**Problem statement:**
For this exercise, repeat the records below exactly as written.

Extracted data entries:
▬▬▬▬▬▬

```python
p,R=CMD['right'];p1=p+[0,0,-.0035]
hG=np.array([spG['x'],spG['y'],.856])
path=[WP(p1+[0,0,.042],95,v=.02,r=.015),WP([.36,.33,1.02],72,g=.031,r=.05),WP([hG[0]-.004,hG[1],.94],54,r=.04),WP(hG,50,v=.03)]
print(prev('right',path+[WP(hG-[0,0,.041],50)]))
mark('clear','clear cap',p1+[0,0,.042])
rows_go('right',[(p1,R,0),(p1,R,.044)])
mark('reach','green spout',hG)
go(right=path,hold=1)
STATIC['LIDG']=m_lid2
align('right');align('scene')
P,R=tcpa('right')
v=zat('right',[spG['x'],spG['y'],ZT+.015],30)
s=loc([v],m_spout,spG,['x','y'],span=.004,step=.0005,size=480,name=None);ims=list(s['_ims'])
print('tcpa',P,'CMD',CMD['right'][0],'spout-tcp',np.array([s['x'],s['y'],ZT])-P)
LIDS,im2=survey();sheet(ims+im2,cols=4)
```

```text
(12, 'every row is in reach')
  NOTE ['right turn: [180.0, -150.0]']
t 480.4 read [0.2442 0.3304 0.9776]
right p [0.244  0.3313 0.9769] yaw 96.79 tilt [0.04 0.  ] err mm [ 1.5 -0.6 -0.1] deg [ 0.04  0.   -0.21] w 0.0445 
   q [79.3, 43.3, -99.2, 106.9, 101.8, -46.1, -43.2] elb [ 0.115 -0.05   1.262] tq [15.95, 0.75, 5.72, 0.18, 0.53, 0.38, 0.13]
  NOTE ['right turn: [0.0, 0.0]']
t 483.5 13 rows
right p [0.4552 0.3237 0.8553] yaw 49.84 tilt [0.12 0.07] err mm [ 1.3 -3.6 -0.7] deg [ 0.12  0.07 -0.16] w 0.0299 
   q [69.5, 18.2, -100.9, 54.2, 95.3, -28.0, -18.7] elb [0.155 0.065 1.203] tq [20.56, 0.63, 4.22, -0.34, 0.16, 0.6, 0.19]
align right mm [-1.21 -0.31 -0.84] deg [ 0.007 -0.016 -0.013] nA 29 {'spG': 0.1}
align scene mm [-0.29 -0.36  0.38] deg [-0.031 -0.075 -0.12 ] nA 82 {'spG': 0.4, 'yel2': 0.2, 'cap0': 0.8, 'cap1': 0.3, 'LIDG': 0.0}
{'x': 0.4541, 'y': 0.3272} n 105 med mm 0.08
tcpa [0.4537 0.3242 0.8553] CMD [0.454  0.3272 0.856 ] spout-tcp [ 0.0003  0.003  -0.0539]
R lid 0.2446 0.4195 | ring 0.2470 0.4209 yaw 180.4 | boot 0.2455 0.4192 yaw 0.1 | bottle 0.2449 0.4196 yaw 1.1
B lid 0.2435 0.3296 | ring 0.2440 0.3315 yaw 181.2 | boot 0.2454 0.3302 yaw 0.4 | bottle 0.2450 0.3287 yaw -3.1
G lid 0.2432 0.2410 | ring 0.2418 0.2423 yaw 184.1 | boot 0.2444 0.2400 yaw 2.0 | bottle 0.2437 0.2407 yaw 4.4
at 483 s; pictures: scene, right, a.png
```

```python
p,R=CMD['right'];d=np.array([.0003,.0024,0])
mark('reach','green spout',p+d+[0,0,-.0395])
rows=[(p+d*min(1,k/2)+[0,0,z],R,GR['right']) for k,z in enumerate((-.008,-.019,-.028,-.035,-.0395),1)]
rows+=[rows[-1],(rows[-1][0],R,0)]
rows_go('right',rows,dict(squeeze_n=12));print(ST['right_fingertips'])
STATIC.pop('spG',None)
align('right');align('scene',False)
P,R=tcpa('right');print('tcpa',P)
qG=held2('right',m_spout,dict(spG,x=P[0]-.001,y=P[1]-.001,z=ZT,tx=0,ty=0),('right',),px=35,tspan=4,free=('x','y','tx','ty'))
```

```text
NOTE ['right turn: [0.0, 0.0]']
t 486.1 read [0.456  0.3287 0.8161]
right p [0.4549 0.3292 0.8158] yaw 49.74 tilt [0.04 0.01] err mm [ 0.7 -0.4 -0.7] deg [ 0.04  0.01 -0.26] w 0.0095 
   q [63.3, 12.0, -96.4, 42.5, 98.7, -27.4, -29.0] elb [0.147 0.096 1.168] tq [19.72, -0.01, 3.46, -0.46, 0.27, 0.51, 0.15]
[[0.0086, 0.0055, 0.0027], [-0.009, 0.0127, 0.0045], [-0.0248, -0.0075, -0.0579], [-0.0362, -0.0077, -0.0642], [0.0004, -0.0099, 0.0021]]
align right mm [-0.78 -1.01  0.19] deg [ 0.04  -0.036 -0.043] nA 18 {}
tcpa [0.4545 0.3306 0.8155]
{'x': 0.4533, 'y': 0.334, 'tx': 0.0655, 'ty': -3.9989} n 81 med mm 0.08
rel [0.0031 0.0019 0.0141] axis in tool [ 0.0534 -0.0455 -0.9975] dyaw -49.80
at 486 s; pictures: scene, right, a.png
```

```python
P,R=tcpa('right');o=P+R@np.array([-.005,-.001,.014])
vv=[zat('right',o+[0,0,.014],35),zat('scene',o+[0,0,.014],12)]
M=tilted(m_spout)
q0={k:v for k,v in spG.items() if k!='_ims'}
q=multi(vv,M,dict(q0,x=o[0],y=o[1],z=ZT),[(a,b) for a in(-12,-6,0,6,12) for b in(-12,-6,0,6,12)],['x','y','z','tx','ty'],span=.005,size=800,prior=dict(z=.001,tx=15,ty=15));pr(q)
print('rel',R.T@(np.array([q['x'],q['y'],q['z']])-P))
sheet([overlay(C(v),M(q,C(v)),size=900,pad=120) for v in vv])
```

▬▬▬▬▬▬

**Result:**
```python
p,R=CMD['right'];p1=p+[0,0,-.0035]
hG=np.array([spG['x'],spG['y'],.856])
path=[WP(p1+[0,0,.042],95,v=.02,r=.015),WP([.36,.33,1.02],72,g=.031,r=.05),WP([hG[0]-.004,hG[1],.94],54,r=.04),WP(hG,50,v=.03)]
print(prev('right',path+[WP(hG-[0,0,.041],50)]))
mark('clear','clear cap',p1+[0,0,.042])
rows_go('right',[(p1,R,0),(p1,R,.044)])
mark('reach','green spout',hG)
go(right=path,hold=1)
STATIC['LIDG']=m_lid2
align('right');align('scene')
P,R=tcpa('right')
v=zat('right',[spG['x'],spG['y'],ZT+.015],30)
s=loc([v],m_spout,spG,['x','y'],span=.004,step=.0005,size=480,name=None);ims=list(s['_ims'])
print('tcpa',P,'CMD',CMD['right'][0],'spout-tcp',np.array([s['x'],s['y'],ZT])-P)
LIDS,im2=survey();sheet(ims+im2,cols=4)
```

```text
(12, 'every row is in reach')
  NOTE ['right turn: [180.0, -150.0]']
t 480.4 read [0.2442 0.3304 0.9776]
right p [0.244  0.3313 0.9769] yaw 96.79 tilt [0.04 0.  ] err mm [ 1.5 -0.6 -0.1] deg [ 0.04  0.   -0.21] w 0.0445 
   q [79.3, 43.3, -99.2, 106.9, 101.8, -46.1, -43.2] elb [ 0.115 -0.05   1.262] tq [15.95, 0.75, 5.72, 0.18, 0.53, 0.38, 0.13]
  NOTE ['right turn: [0.0, 0.0]']
t 483.5 13 rows
right p [0.4552 0.3237 0.8553] yaw 49.84 tilt [0.12 0.07] err mm [ 1.3 -3.6 -0.7] deg [ 0.12  0.07 -0.16] w 0.0299 
   q [69.5, 18.2, -100.9, 54.2, 95.3, -28.0, -18.7] elb [0.155 0.065 1.203] tq [20.56, 0.63, 4.22, -0.34, 0.16, 0.6, 0.19]
align right mm [-1.21 -0.31 -0.84] deg [ 0.007 -0.016 -0.013] nA 29 {'spG': 0.1}
align scene mm [-0.29 -0.36  0.38] deg [-0.031 -0.075 -0.12 ] nA 82 {'spG': 0.4, 'yel2': 0.2, 'cap0': 0.8, 'cap1': 0.3, 'LIDG': 0.0}
{'x': 0.4541, 'y': 0.3272} n 105 med mm 0.08
tcpa [0.4537 0.3242 0.8553] CMD [0.454  0.3272 0.856 ] spout-tcp [ 0.0003  0.003  -0.0539]
R lid 0.2446 0.4195 | ring 0.2470 0.4209 yaw 180.4 | boot 0.2455 0.4192 yaw 0.1 | bottle 0.2449 0.4196 yaw 1.1
B lid 0.2435 0.3296 | ring 0.2440 0.3315 yaw 181.2 | boot 0.2454 0.3302 yaw 0.4 | bottle 0.2450 0.3287 yaw -3.1
G lid 0.2432 0.2410 | ring 0.2418 0.2423 yaw 184.1 | boot 0.2444 0.2400 yaw 2.0 | bottle 0.2437 0.2407 yaw 4.4
at 483 s; pictures: scene, right, a.png
```

```python
p,R=CMD['right'];d=np.array([.0003,.0024,0])
mark('reach','green spout',p+d+[0,0,-.0395])
rows=[(p+d*min(1,k/2)+[0,0,z],R,GR['right']) for k,z in enumerate((-.008,-.019,-.028,-.035,-.0395),1)]
rows+=[rows[-1],(rows[-1][0],R,0)]
rows_go('right',rows,dict(squeeze_n=12));print(ST['right_fingertips'])
STATIC.pop('spG',None)
align('right');align('scene',False)
P,R=tcpa('right');print('tcpa',P)
qG=held2('right',m_spout,dict(spG,x=P[0]-.001,y=P[1]-.001,z=ZT,tx=0,ty=0),('right',),px=35,tspan=4,free=('x','y','tx','ty'))
```

```text
NOTE ['right turn: [0.0, 0.0]']
t 486.1 read [0.456  0.3287 0.8161]
right p [0.4549 0.3292 0.8158] yaw 49.74 tilt [0.04 0.01] err mm [ 0.7 -0.4 -0.7] deg [ 0.04  0.01 -0.26] w 0.0095 
   q [63.3, 12.0, -96.4, 42.5, 98.7, -27.4, -29.0] elb [0.147 0.096 1.168] tq [19.72, -0.01, 3.46, -0.46, 0.27, 0.51, 0.15]
[[0.0086, 0.0055, 0.0027], [-0.009, 0.0127, 0.0045], [-0.0248, -0.0075, -0.0579], [-0.0362, -0.0077, -0.0642], [0.0004, -0.0099, 0.0021]]
align right mm [-0.78 -1.01  0.19] deg [ 0.04  -0.036 -0.043] nA 18 {}
tcpa [0.4545 0.3306 0.8155]
{'x': 0.4533, 'y': 0.334, 'tx': 0.0655, 'ty': -3.9989} n 81 med mm 0.08
rel [0.0031 0.0019 0.0141] axis in tool [ 0.0534 -0.0455 -0.9975] dyaw -49.80
at 486 s; pictures: scene, right, a.png
```

```python
P,R=tcpa('right');o=P+R@np.array([-.005,-.001,.014])
vv=[zat('right',o+[0,0,.014],35),zat('scene',o+[0,0,.014],12)]
M=tilted(m_spout)
q0={k:v for k,v in spG.items() if k!='_ims'}
q=multi(vv,M,dict(q0,x=o[0],y=o[1],z=ZT),[(a,b) for a in(-12,-6,0,6,12) for b in(-12,-6,0,6,12)],['x','y','z','tx','ty'],span=.005,size=800,prior=dict(z=.001,tx=15,ty=15));pr(q)
print('rel',R.T@(np.array([q['x'],q['y'],q['z']])-P))
sheet([overlay(C(v),M(q,C(v)),size=900,pad=120) for v in vv])
```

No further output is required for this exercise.